Теперь, мой милый друг, — продолжает автор письма, — нельзя утверждать, чтобы через ползучую систему, исключительно усвоенную, люди могли достичь максимального количества истины, даже в каком-либо длинном ряде веков; ибо подавление воображения такое зло, которое не уравновешивается даже абсолютною достоверностью этих улиточных ходов. Но их достоверность была очень далека от абсолютной. Ошибка наших предков была совершенно схожею с ошибкою того мудреца премудрого, который воображает, что он необходимо должен видеть предмет тем более четко, чем более близко держит его к глазам. Они ослепляли себя, кроме того, неосязаемым щекочущим шотландским нюхательным табаком подробностей; и таким образом, восхваленные факты хоггистов отнюдь не всегда были фактами — обстоятельство малой важности, если бы не допущение, что они всегда таковыми были. Однако жизненная зараза бэконизма — самый прискорбный источник ошибки здесь — заключалась в его наклонности швырять власть и почитание в руки людей просто воспринимающих, в руки этих пескарей среди тритончиков, микроскопических ученых, откапывателей и разносчиков мелочных фактов, по большей части из области физического знания, — фактов, которые они кромсали и продавали по мелочам за одну и ту же самую цену на проезжей дороге; их ценность зависела, как предполагалось, просто от факта их фактичности, без отношения к их применимости или неприменимости, в развитии тех конечных и единственно не подложных фактов, что называются Законом.
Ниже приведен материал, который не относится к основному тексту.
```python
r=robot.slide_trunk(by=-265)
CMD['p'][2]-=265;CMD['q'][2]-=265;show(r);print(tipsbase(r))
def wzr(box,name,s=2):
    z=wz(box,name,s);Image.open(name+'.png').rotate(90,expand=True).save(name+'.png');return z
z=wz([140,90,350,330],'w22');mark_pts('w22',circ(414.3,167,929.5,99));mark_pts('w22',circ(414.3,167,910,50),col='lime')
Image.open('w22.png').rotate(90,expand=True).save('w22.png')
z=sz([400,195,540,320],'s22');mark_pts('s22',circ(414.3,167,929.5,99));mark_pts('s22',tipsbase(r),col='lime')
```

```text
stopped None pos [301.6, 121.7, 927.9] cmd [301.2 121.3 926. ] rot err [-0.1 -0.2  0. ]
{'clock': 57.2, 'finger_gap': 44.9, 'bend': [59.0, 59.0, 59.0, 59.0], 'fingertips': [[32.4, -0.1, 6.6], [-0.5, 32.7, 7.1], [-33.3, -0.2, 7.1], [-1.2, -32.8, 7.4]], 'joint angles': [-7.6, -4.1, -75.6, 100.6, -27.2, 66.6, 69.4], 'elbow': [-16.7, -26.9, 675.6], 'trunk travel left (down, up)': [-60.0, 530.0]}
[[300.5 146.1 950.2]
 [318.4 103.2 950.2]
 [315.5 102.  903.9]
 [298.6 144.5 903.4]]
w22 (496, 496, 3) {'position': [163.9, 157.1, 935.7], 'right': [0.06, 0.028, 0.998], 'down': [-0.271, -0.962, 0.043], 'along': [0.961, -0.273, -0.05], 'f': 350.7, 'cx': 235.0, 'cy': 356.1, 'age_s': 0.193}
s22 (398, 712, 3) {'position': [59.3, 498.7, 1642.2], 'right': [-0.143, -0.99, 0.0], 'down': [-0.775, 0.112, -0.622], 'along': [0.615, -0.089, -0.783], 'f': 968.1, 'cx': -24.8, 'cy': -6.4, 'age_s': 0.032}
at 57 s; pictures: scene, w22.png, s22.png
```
На лице земном, — продолжает это письмо, «никогда не существовало лицемеров и тиранов более несносного, более нестерпимого разряда, нежели эти индивидуумы, внезапно, таким образом, вознесенные хогговской философией до ситуации, к которой они вовсе не подходят, эти персоны, перенесенные из кухонных судомоен в гостиные Знания и из чуланов на кафедры. Их символ веры, их текст и их проповедь заключались, равно, в одном слове «факт» — но по большей части, они даже не знали смысла одного этого слова. Что до тех, кто дерзал тревожить их факты, с целью привести их в порядок и воспользоваться ими, ученики Хогга обращались с ними без милосердия. Все попытки обобщения встречались немедленно словами: «теоретический», «теория», «теоретик» — всякая мысль, словом, прямо воспринималась ими как личное им оскорбление. Разрабатывая Естествознание во исключение Метафизики, Математики, и Логики, многие из этих философов бэконовского рода — одномысленные, однобокие и одноногие — были более жалостно беспомощны, более жалко невежественны, перед лицом всех постижимых целей знания, чем самый безграмотный мужик, который доказывает, что он знает, по крайней мере, что-нибудь, допуская, что он не знает совершенно ничего.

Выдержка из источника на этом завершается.